Several technical challenges continue to impact DGAT1 research:

• Structural characterization: Despite its identification over two decades ago, detailed structural information for DGAT1 remains limited due to challenges in purifying and crystallizing this integral membrane protein . Emerging approaches like cryo-electron microscopy may help overcome these barriers.

• Tissue-specific activity measurement: Current methods for measuring DGAT1 activity often require substantial tissue samples and may not capture in situ activity accurately. Development of cell-based reporters or imaging approaches for DGAT1 activity could address this limitation.

• Distinguishing DGAT1 from DGAT2 contributions: Both enzymes catalyze the same reaction, complicating the interpretation of triglyceride synthesis studies. Development of highly specific inhibitors or genetic models with conditional, tissue-specific knockout capabilities would advance research in this area.

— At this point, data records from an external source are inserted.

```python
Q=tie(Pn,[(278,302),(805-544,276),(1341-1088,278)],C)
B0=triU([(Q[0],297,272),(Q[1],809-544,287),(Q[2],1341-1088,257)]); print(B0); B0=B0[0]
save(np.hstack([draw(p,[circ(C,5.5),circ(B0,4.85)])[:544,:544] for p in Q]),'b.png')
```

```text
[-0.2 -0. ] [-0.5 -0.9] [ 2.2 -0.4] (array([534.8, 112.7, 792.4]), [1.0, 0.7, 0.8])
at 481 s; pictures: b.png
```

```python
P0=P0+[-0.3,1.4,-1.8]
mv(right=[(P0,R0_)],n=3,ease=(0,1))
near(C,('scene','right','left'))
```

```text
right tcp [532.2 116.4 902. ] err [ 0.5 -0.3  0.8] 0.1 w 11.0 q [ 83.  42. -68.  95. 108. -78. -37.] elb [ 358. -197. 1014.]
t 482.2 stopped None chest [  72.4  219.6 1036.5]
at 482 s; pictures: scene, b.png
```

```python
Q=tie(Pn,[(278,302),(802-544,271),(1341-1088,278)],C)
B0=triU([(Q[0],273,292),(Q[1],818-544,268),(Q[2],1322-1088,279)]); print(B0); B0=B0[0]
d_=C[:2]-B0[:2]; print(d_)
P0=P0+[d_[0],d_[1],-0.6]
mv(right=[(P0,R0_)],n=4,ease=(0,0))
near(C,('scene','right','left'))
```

• Translation between model systems: Species differences in DGAT1 sequence, regulation, and metabolic context necessitate careful consideration when translating findings between rodent models and human applications. Humanized animal models or human organoids may provide more translatable systems.

• Integration with systems biology: Current approaches often study DGAT1 in isolation rather than as part of complex metabolic networks. Integration of DGAT1 research with systems biology approaches could provide more comprehensive understanding of its role in health and disease.

Addressing these limitations will require interdisciplinary collaboration and continued development of advanced research tools and methodologies.